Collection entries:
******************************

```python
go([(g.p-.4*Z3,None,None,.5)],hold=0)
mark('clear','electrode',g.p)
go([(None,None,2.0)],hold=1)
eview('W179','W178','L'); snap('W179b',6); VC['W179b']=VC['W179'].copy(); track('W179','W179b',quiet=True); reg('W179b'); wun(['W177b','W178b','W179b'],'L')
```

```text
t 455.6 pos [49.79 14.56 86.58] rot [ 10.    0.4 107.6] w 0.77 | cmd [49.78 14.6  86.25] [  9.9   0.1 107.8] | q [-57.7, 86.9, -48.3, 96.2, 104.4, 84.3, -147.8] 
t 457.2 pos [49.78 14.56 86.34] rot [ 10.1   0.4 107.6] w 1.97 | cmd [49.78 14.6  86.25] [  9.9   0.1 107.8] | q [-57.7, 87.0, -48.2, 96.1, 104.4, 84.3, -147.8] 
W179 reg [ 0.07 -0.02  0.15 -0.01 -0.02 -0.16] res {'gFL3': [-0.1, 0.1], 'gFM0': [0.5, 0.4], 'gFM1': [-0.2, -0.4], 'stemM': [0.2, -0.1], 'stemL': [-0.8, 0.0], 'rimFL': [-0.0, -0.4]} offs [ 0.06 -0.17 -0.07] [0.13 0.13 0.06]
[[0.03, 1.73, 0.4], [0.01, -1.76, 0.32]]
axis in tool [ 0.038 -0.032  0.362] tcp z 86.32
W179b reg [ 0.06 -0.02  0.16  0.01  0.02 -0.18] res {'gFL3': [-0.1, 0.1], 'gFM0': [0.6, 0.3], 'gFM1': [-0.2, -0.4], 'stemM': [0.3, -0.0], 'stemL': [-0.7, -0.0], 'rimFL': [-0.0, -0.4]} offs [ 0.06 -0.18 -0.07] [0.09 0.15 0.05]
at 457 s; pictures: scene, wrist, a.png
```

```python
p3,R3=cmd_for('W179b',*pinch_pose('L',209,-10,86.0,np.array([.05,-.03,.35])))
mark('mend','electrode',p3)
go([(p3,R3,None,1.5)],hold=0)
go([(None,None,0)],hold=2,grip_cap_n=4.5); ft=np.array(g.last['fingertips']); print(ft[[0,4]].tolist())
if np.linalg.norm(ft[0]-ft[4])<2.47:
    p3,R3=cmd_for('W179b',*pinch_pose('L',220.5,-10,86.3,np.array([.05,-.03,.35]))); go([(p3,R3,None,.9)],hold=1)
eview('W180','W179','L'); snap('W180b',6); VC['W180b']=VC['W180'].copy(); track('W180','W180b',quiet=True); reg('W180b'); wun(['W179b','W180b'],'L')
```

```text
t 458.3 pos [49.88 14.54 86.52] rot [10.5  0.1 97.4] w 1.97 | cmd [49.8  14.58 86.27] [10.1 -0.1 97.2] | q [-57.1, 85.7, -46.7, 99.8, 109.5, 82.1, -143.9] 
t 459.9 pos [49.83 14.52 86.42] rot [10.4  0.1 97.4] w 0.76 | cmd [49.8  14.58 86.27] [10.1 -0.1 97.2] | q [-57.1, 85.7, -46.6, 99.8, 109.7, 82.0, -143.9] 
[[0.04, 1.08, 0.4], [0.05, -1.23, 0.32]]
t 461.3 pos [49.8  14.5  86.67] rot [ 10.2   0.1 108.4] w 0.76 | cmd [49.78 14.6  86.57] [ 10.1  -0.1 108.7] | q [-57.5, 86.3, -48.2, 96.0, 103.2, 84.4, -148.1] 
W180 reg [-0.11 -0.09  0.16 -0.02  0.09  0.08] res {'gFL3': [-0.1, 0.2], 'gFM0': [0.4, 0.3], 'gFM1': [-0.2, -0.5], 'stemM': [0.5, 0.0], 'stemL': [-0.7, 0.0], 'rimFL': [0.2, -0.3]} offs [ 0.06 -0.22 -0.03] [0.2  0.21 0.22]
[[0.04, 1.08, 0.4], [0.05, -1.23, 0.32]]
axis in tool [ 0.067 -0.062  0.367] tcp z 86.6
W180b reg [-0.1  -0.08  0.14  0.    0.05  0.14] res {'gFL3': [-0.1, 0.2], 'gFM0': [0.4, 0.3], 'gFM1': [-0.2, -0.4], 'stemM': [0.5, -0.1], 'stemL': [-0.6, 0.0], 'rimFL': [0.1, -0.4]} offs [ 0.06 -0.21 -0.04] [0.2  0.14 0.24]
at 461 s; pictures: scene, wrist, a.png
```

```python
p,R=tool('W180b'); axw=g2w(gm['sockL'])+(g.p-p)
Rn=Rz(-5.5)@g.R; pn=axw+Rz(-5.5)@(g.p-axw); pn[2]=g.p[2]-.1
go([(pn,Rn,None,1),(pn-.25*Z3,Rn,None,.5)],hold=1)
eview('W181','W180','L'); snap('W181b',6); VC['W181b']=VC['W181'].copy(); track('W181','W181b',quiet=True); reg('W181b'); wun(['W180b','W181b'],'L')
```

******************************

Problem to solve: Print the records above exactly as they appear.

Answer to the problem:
```python
go([(g.p-.4*Z3,None,None,.5)],hold=0)
mark('clear','electrode',g.p)
go([(None,None,2.0)],hold=1)
eview('W179','W178','L'); snap('W179b',6); VC['W179b']=VC['W179'].copy(); track('W179','W179b',quiet=True); reg('W179b'); wun(['W177b','W178b','W179b'],'L')
```

```text
t 455.6 pos [49.79 14.56 86.58] rot [ 10.    0.4 107.6] w 0.77 | cmd [49.78 14.6  86.25] [  9.9   0.1 107.8] | q [-57.7, 86.9, -48.3, 96.2, 104.4, 84.3, -147.8] 
t 457.2 pos [49.78 14.56 86.34] rot [ 10.1   0.4 107.6] w 1.97 | cmd [49.78 14.6  86.25] [  9.9   0.1 107.8] | q [-57.7, 87.0, -48.2, 96.1, 104.4, 84.3, -147.8] 
W179 reg [ 0.07 -0.02  0.15 -0.01 -0.02 -0.16] res {'gFL3': [-0.1, 0.1], 'gFM0': [0.5, 0.4], 'gFM1': [-0.2, -0.4], 'stemM': [0.2, -0.1], 'stemL': [-0.8, 0.0], 'rimFL': [-0.0, -0.4]} offs [ 0.06 -0.17 -0.07] [0.13 0.13 0.06]
[[0.03, 1.73, 0.4], [0.01, -1.76, 0.32]]
axis in tool [ 0.038 -0.032  0.362] tcp z 86.32
W179b reg [ 0.06 -0.02  0.16  0.01  0.02 -0.18] res {'gFL3': [-0.1, 0.1], 'gFM0': [0.6, 0.3], 'gFM1': [-0.2, -0.4], 'stemM': [0.3, -0.0], 'stemL': [-0.7, -0.0], 'rimFL': [-0.0, -0.4]} offs [ 0.06 -0.18 -0.07] [0.09 0.15 0.05]
at 457 s; pictures: scene, wrist, a.png
```

```python
p3,R3=cmd_for('W179b',*pinch_pose('L',209,-10,86.0,np.array([.05,-.03,.35])))
mark('mend','electrode',p3)
go([(p3,R3,None,1.5)],hold=0)
go([(None,None,0)],hold=2,grip_cap_n=4.5); ft=np.array(g.last['fingertips']); print(ft[[0,4]].tolist())
if np.linalg.norm(ft[0]-ft[4])<2.47:
    p3,R3=cmd_for('W179b',*pinch_pose('L',220.5,-10,86.3,np.array([.05,-.03,.35]))); go([(p3,R3,None,.9)],hold=1)
eview('W180','W179','L'); snap('W180b',6); VC['W180b']=VC['W180'].copy(); track('W180','W180b',quiet=True); reg('W180b'); wun(['W179b','W180b'],'L')
```

```text
t 458.3 pos [49.88 14.54 86.52] rot [10.5  0.1 97.4] w 1.97 | cmd [49.8  14.58 86.27] [10.1 -0.1 97.2] | q [-57.1, 85.7, -46.7, 99.8, 109.5, 82.1, -143.9] 
t 459.9 pos [49.83 14.52 86.42] rot [10.4  0.1 97.4] w 0.76 | cmd [49.8  14.58 86.27] [10.1 -0.1 97.2] | q [-57.1, 85.7, -46.6, 99.8, 109.7, 82.0, -143.9] 
[[0.04, 1.08, 0.4], [0.05, -1.23, 0.32]]
t 461.3 pos [49.8  14.5  86.67] rot [ 10.2   0.1 108.4] w 0.76 | cmd [49.78 14.6  86.57] [ 10.1  -0.1 108.7] | q [-57.5, 86.3, -48.2, 96.0, 103.2, 84.4, -148.1] 
W180 reg [-0.11 -0.09  0.16 -0.02  0.09  0.08] res {'gFL3': [-0.1, 0.2], 'gFM0': [0.4, 0.3], 'gFM1': [-0.2, -0.5], 'stemM': [0.5, 0.0], 'stemL': [-0.7, 0.0], 'rimFL': [0.2, -0.3]} offs [ 0.06 -0.22 -0.03] [0.2  0.21 0.22]
[[0.04, 1.08, 0.4], [0.05, -1.23, 0.32]]
axis in tool [ 0.067 -0.062  0.367] tcp z 86.6
W180b reg [-0.1  -0.08  0.14  0.    0.05  0.14] res {'gFL3': [-0.1, 0.2], 'gFM0': [0.4, 0.3], 'gFM1': [-0.2, -0.4], 'stemM': [0.5, -0.1], 'stemL': [-0.6, 0.0], 'rimFL': [0.1, -0.4]} offs [ 0.06 -0.21 -0.04] [0.2  0.14 0.24]
at 461 s; pictures: scene, wrist, a.png
```

```python
p,R=tool('W180b'); axw=g2w(gm['sockL'])+(g.p-p)
Rn=Rz(-5.5)@g.R; pn=axw+Rz(-5.5)@(g.p-axw); pn[2]=g.p[2]-.1
go([(pn,Rn,None,1),(pn-.25*Z3,Rn,None,.5)],hold=1)
eview('W181','W180','L'); snap('W181b',6); VC['W181b']=VC['W181'].copy(); track('W181','W181b',quiet=True); reg('W181b'); wun(['W180b','W181b'],'L')
```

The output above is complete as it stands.